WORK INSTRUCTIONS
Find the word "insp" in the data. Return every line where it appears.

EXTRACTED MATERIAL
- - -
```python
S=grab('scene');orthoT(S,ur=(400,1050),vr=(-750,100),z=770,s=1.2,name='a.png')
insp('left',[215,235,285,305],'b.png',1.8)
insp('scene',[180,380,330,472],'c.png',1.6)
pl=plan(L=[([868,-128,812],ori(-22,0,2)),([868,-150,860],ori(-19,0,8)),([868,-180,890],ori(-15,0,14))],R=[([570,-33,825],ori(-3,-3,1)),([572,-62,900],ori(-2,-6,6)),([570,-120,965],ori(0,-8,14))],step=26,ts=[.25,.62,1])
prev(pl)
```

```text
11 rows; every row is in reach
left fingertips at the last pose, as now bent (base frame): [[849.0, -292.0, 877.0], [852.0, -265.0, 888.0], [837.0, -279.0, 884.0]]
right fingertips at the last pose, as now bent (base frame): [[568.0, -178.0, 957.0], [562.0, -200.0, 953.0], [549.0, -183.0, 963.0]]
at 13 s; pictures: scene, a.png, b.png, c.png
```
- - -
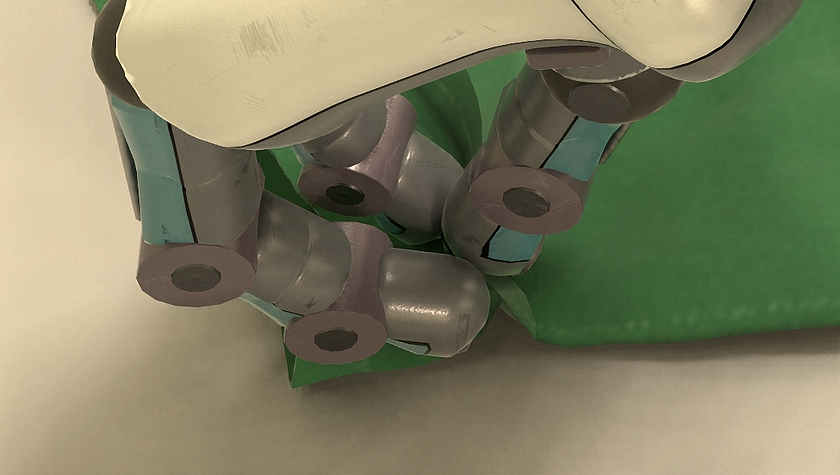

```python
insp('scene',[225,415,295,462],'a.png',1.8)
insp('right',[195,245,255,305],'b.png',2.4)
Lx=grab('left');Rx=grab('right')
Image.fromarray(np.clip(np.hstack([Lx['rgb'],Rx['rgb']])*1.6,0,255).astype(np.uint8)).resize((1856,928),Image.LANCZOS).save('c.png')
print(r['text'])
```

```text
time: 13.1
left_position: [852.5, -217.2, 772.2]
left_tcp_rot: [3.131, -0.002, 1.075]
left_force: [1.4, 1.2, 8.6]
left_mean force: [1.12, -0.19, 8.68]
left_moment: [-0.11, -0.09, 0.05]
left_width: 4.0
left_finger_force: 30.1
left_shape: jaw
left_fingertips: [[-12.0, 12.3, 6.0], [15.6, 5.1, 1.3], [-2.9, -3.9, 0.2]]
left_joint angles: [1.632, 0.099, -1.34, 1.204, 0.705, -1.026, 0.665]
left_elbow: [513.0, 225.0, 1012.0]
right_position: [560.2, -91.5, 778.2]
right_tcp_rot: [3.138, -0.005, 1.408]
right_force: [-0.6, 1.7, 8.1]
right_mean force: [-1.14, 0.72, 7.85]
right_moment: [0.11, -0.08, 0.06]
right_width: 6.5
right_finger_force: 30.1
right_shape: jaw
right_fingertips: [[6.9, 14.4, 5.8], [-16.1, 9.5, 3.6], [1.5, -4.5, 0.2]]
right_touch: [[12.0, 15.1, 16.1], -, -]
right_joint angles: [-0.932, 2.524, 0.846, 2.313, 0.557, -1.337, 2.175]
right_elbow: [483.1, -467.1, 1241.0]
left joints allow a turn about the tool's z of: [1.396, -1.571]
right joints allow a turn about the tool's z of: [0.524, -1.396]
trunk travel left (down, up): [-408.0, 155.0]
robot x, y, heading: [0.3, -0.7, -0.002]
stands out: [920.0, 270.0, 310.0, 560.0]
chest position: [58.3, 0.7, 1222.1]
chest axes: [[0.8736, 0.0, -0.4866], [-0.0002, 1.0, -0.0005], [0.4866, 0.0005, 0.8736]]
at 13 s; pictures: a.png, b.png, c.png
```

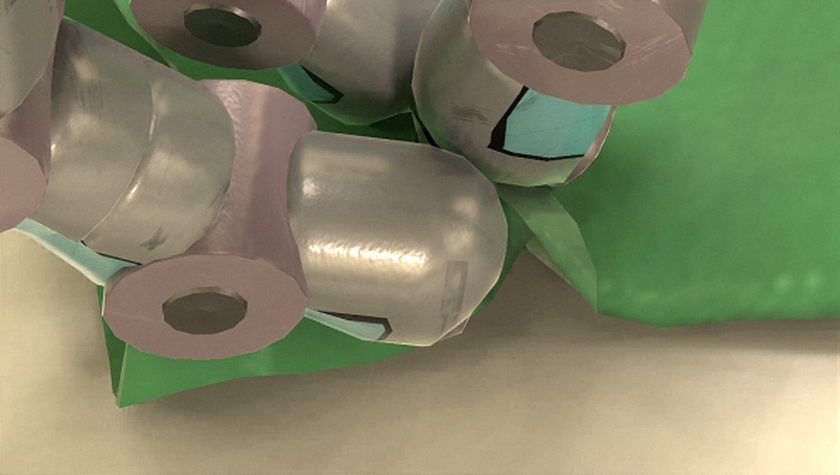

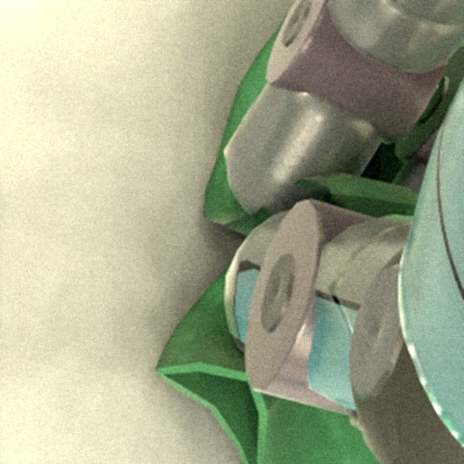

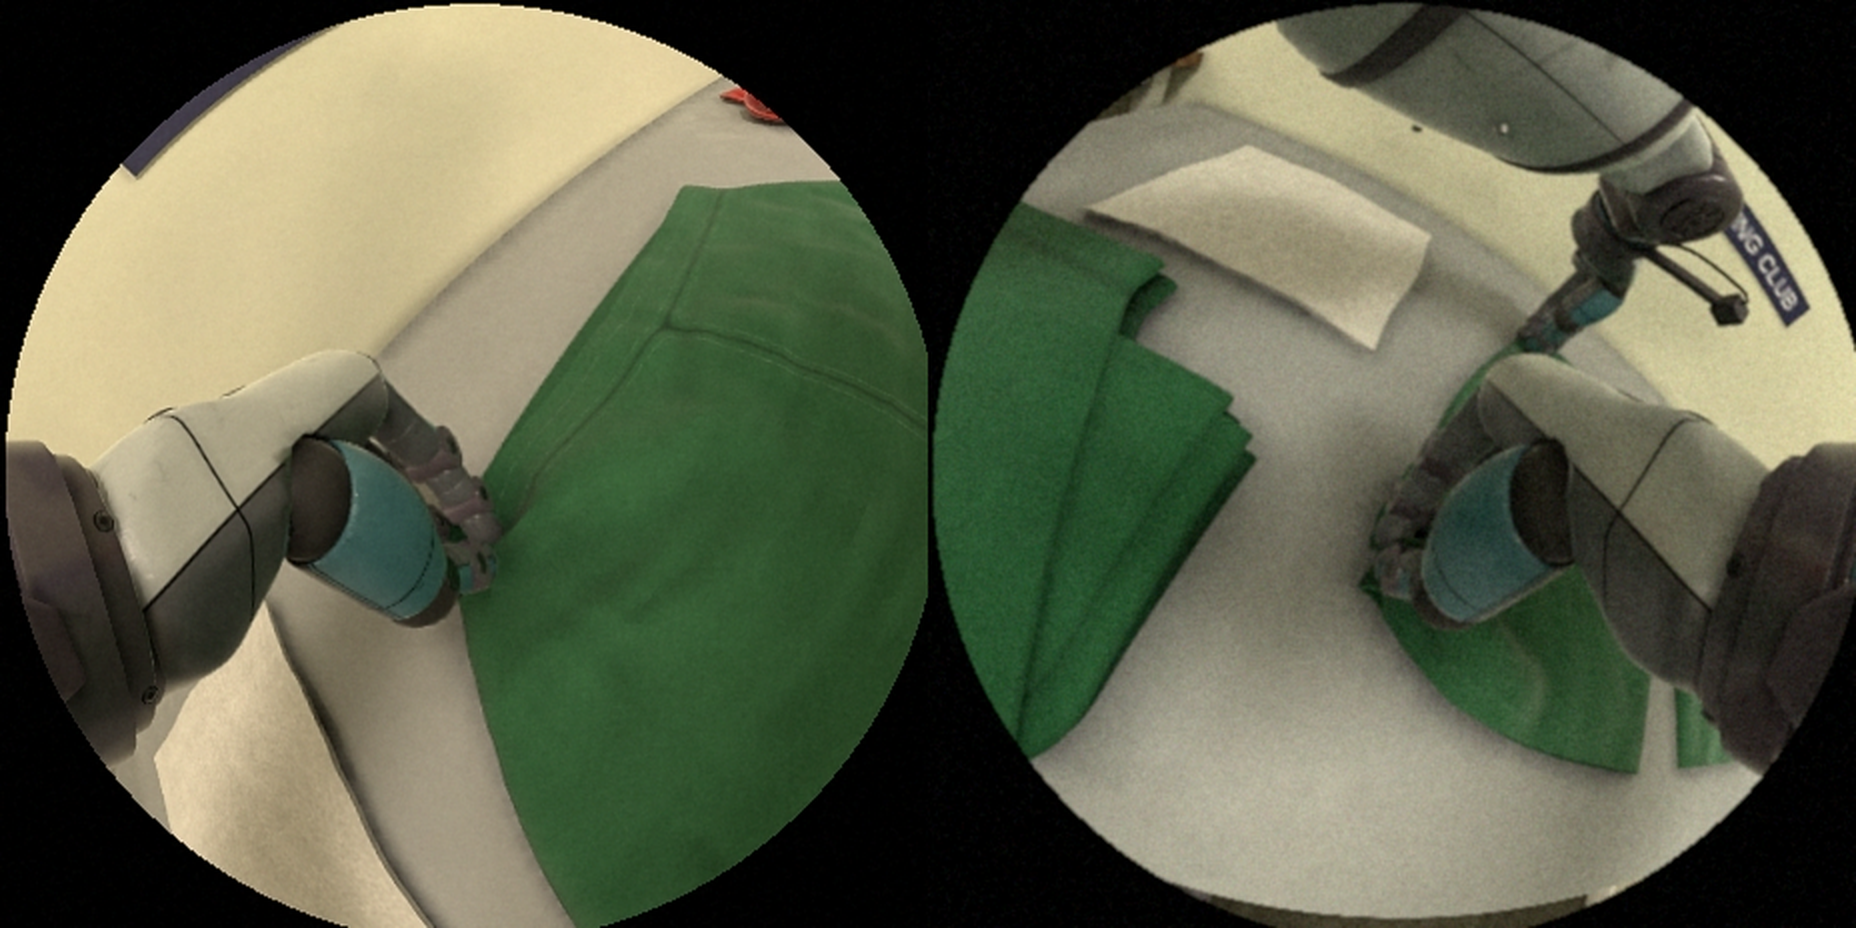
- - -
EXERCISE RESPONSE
insp('left',[215,235,285,305],'b.png',1.8)
insp('scene',[180,380,330,472],'c.png',1.6)
insp('scene',[225,415,295,462],'a.png',1.8)
insp('right',[195,245,255,305],'b.png',2.4)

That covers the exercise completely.